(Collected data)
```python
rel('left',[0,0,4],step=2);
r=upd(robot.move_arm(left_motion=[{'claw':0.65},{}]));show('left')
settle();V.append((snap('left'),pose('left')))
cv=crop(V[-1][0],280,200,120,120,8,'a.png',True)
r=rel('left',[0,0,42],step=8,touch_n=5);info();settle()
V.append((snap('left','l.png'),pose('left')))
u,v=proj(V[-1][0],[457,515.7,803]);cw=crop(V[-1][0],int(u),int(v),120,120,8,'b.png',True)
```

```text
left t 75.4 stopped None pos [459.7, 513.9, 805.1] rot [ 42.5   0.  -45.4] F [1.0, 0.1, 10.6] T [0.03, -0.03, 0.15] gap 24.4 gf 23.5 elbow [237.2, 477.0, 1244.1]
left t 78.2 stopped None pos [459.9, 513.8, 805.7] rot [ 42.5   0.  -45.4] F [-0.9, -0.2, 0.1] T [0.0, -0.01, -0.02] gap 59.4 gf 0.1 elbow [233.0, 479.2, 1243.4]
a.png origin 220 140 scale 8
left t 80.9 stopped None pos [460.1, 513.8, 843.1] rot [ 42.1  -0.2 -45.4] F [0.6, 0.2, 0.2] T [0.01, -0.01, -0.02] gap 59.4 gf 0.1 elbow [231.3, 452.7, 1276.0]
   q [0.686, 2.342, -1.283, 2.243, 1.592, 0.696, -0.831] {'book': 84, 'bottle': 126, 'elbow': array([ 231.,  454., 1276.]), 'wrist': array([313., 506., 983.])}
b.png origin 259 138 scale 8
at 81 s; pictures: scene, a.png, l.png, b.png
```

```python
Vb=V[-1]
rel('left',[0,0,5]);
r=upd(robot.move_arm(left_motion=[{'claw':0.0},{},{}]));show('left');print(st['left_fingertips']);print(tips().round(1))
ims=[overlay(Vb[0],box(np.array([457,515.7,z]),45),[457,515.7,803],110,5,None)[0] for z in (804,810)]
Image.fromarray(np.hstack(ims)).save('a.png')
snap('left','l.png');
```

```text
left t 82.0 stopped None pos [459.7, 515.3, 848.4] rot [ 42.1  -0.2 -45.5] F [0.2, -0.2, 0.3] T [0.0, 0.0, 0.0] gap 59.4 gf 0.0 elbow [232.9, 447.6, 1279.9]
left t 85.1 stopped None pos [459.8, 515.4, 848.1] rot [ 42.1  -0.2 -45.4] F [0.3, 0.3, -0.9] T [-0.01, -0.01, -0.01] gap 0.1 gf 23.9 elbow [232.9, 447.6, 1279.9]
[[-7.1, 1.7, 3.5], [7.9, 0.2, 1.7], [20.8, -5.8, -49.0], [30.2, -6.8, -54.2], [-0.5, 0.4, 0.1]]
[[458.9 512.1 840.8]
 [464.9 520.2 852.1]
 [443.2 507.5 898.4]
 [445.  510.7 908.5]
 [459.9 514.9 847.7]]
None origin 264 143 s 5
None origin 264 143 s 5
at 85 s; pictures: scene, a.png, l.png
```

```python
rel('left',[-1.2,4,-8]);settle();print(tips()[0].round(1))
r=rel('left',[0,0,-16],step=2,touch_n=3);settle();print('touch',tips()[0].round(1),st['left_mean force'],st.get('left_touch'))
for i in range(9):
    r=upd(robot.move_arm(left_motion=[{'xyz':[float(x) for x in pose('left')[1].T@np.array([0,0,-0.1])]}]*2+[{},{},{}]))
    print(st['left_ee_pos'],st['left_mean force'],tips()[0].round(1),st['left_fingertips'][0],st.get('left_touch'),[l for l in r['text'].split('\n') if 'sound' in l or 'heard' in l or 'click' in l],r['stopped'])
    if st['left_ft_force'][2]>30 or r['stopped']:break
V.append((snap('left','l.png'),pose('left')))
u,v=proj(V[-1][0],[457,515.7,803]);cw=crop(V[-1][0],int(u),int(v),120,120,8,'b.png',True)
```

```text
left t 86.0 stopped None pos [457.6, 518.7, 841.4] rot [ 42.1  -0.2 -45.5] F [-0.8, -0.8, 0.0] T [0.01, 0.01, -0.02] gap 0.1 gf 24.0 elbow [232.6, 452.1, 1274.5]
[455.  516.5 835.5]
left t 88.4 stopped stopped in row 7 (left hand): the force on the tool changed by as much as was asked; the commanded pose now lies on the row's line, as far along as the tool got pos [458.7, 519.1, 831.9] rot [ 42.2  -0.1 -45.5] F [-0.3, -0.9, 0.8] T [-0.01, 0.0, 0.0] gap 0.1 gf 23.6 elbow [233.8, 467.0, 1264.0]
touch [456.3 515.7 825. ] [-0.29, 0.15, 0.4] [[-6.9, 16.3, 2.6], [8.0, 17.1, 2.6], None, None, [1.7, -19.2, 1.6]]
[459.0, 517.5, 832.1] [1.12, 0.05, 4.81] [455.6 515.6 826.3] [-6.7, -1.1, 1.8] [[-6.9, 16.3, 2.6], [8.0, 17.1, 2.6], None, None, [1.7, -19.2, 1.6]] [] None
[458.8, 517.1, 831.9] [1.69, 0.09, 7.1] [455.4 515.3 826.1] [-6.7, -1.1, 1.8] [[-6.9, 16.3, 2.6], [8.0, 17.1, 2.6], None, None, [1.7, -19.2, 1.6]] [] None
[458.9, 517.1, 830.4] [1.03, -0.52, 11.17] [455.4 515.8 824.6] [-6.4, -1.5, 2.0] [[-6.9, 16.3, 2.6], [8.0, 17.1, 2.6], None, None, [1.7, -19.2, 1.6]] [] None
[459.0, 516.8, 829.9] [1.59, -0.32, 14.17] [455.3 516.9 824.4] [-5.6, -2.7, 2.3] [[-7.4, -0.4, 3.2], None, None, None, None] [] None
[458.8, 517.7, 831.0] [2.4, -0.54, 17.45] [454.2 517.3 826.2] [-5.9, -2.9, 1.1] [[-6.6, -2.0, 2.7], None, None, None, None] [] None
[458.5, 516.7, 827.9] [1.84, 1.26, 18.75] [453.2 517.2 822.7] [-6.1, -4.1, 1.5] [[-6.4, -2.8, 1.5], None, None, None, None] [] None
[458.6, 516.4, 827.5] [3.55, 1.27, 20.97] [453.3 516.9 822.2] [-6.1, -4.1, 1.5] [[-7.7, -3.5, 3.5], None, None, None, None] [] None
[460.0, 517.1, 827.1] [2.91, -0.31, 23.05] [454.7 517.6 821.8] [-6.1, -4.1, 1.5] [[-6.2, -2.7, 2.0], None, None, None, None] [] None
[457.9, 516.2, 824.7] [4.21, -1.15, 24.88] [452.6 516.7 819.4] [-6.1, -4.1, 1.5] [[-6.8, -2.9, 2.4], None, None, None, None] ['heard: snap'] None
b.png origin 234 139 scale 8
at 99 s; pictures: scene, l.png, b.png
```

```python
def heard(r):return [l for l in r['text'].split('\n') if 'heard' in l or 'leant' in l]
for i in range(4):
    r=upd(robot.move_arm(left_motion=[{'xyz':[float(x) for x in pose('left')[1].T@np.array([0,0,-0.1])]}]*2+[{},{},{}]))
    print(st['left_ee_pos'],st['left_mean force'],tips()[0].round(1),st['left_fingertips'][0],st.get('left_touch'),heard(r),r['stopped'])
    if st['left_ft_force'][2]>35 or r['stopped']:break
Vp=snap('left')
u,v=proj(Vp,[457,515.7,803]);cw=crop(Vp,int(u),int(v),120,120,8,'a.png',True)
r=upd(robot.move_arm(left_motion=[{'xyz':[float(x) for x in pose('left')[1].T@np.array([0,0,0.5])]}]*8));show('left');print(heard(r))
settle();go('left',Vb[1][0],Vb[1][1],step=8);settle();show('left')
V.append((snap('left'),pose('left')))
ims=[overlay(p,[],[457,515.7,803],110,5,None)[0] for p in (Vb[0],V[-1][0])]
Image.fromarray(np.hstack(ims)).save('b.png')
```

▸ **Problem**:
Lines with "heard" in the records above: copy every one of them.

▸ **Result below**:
    print(st['left_ee_pos'],st['left_mean force'],tips()[0].round(1),st['left_fingertips'][0],st.get('left_touch'),[l for l in r['text'].split('\n') if 'sound' in l or 'heard' in l or 'click' in l],r['stopped'])
[457.9, 516.2, 824.7] [4.21, -1.15, 24.88] [452.6 516.7 819.4] [-6.1, -4.1, 1.5] [[-6.8, -2.9, 2.4], None, None, None, None] ['heard: snap'] None
def heard(r):return [l for l in r['text'].split('\n') if 'heard' in l or 'leant' in l]
    print(st['left_ee_pos'],st['left_mean force'],tips()[0].round(1),st['left_fingertips'][0],st.get('left_touch'),heard(r),r['stopped'])
r=upd(robot.move_arm(left_motion=[{'xyz':[float(x) for x in pose('left')[1].T@np.array([0,0,0.5])]}]*8));show('left');print(heard(r))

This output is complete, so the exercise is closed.